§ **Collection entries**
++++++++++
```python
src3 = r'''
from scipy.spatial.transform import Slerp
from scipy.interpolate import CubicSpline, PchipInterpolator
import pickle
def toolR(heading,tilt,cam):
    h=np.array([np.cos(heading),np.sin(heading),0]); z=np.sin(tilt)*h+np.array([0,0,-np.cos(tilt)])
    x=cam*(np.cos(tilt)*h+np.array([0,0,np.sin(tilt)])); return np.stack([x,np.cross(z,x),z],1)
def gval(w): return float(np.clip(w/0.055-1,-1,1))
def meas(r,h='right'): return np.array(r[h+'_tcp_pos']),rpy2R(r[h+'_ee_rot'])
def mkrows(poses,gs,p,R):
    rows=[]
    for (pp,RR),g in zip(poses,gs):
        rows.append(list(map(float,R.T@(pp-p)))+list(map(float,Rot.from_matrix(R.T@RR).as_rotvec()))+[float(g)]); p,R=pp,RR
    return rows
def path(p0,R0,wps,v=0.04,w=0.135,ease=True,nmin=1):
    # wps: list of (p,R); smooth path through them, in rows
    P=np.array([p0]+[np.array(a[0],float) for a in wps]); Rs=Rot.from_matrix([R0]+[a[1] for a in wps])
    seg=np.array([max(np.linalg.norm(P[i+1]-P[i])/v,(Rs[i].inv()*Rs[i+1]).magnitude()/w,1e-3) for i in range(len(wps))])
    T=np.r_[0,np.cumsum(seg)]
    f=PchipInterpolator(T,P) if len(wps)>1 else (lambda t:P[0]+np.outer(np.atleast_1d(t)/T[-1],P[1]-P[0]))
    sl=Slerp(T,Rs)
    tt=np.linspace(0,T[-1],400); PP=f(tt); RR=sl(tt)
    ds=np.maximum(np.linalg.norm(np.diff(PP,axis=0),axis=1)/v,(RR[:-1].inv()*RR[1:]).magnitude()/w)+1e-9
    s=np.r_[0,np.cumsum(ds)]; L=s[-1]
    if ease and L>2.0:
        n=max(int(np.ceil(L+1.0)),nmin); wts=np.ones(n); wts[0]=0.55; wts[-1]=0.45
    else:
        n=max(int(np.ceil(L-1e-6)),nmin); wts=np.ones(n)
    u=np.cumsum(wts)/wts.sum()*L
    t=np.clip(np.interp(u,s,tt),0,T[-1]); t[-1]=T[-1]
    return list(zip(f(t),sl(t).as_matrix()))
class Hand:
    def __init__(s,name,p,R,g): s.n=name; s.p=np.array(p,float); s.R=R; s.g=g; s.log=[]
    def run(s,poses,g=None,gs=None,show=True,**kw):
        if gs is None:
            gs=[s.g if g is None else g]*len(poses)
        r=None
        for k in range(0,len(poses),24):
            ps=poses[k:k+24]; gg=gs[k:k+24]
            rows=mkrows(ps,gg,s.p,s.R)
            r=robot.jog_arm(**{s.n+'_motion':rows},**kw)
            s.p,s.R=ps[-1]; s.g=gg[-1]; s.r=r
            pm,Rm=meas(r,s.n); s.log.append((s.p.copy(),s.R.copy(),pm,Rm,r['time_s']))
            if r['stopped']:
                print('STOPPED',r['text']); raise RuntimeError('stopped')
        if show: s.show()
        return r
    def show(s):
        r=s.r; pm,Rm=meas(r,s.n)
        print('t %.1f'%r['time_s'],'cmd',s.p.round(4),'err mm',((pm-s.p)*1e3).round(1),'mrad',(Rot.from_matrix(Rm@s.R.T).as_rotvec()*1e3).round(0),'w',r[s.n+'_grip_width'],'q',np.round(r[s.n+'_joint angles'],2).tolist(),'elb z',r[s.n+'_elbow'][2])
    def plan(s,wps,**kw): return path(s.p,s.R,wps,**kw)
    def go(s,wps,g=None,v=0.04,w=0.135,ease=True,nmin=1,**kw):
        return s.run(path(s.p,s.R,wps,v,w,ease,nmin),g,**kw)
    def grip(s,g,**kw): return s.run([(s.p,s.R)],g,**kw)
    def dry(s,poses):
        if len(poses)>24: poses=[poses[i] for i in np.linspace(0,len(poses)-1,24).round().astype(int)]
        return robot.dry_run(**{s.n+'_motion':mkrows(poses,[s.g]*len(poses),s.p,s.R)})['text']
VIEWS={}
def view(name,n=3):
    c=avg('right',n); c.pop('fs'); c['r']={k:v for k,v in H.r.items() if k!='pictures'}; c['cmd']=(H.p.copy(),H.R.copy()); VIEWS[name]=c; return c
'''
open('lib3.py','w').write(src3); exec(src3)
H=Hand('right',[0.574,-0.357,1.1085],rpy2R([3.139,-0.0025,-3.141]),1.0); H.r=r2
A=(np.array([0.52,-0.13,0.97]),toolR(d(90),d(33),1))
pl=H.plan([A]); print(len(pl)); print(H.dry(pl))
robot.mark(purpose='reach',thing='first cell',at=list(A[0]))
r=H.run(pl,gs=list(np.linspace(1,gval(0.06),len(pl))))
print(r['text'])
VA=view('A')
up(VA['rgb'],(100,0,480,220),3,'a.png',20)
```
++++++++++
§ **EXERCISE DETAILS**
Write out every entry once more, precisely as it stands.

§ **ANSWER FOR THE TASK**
```python
src3 = r'''
from scipy.spatial.transform import Slerp
from scipy.interpolate import CubicSpline, PchipInterpolator
import pickle
def toolR(heading,tilt,cam):
    h=np.array([np.cos(heading),np.sin(heading),0]); z=np.sin(tilt)*h+np.array([0,0,-np.cos(tilt)])
    x=cam*(np.cos(tilt)*h+np.array([0,0,np.sin(tilt)])); return np.stack([x,np.cross(z,x),z],1)
def gval(w): return float(np.clip(w/0.055-1,-1,1))
def meas(r,h='right'): return np.array(r[h+'_tcp_pos']),rpy2R(r[h+'_ee_rot'])
def mkrows(poses,gs,p,R):
    rows=[]
    for (pp,RR),g in zip(poses,gs):
        rows.append(list(map(float,R.T@(pp-p)))+list(map(float,Rot.from_matrix(R.T@RR).as_rotvec()))+[float(g)]); p,R=pp,RR
    return rows
def path(p0,R0,wps,v=0.04,w=0.135,ease=True,nmin=1):
    # wps: list of (p,R); smooth path through them, in rows
    P=np.array([p0]+[np.array(a[0],float) for a in wps]); Rs=Rot.from_matrix([R0]+[a[1] for a in wps])
    seg=np.array([max(np.linalg.norm(P[i+1]-P[i])/v,(Rs[i].inv()*Rs[i+1]).magnitude()/w,1e-3) for i in range(len(wps))])
    T=np.r_[0,np.cumsum(seg)]
    f=PchipInterpolator(T,P) if len(wps)>1 else (lambda t:P[0]+np.outer(np.atleast_1d(t)/T[-1],P[1]-P[0]))
    sl=Slerp(T,Rs)
    tt=np.linspace(0,T[-1],400); PP=f(tt); RR=sl(tt)
    ds=np.maximum(np.linalg.norm(np.diff(PP,axis=0),axis=1)/v,(RR[:-1].inv()*RR[1:]).magnitude()/w)+1e-9
    s=np.r_[0,np.cumsum(ds)]; L=s[-1]
    if ease and L>2.0:
        n=max(int(np.ceil(L+1.0)),nmin); wts=np.ones(n); wts[0]=0.55; wts[-1]=0.45
    else:
        n=max(int(np.ceil(L-1e-6)),nmin); wts=np.ones(n)
    u=np.cumsum(wts)/wts.sum()*L
    t=np.clip(np.interp(u,s,tt),0,T[-1]); t[-1]=T[-1]
    return list(zip(f(t),sl(t).as_matrix()))
class Hand:
    def __init__(s,name,p,R,g): s.n=name; s.p=np.array(p,float); s.R=R; s.g=g; s.log=[]
    def run(s,poses,g=None,gs=None,show=True,**kw):
        if gs is None:
            gs=[s.g if g is None else g]*len(poses)
        r=None
        for k in range(0,len(poses),24):
            ps=poses[k:k+24]; gg=gs[k:k+24]
            rows=mkrows(ps,gg,s.p,s.R)
            r=robot.jog_arm(**{s.n+'_motion':rows},**kw)
            s.p,s.R=ps[-1]; s.g=gg[-1]; s.r=r
            pm,Rm=meas(r,s.n); s.log.append((s.p.copy(),s.R.copy(),pm,Rm,r['time_s']))
            if r['stopped']:
                print('STOPPED',r['text']); raise RuntimeError('stopped')
        if show: s.show()
        return r
    def show(s):
        r=s.r; pm,Rm=meas(r,s.n)
        print('t %.1f'%r['time_s'],'cmd',s.p.round(4),'err mm',((pm-s.p)*1e3).round(1),'mrad',(Rot.from_matrix(Rm@s.R.T).as_rotvec()*1e3).round(0),'w',r[s.n+'_grip_width'],'q',np.round(r[s.n+'_joint angles'],2).tolist(),'elb z',r[s.n+'_elbow'][2])
    def plan(s,wps,**kw): return path(s.p,s.R,wps,**kw)
    def go(s,wps,g=None,v=0.04,w=0.135,ease=True,nmin=1,**kw):
        return s.run(path(s.p,s.R,wps,v,w,ease,nmin),g,**kw)
    def grip(s,g,**kw): return s.run([(s.p,s.R)],g,**kw)
    def dry(s,poses):
        if len(poses)>24: poses=[poses[i] for i in np.linspace(0,len(poses)-1,24).round().astype(int)]
        return robot.dry_run(**{s.n+'_motion':mkrows(poses,[s.g]*len(poses),s.p,s.R)})['text']
VIEWS={}
def view(name,n=3):
    c=avg('right',n); c.pop('fs'); c['r']={k:v for k,v in H.r.items() if k!='pictures'}; c['cmd']=(H.p.copy(),H.R.copy()); VIEWS[name]=c; return c
'''
open('lib3.py','w').write(src3); exec(src3)
H=Hand('right',[0.574,-0.357,1.1085],rpy2R([3.139,-0.0025,-3.141]),1.0); H.r=r2
A=(np.array([0.52,-0.13,0.97]),toolR(d(90),d(33),1))
pl=H.plan([A]); print(len(pl)); print(H.dry(pl))
robot.mark(purpose='reach',thing='first cell',at=list(A[0]))
r=H.run(pl,gs=list(np.linspace(1,gval(0.06),len(pl))))
print(r['text'])
VA=view('A')
up(VA['rgb'],(100,0,480,220),3,'a.png',20)
```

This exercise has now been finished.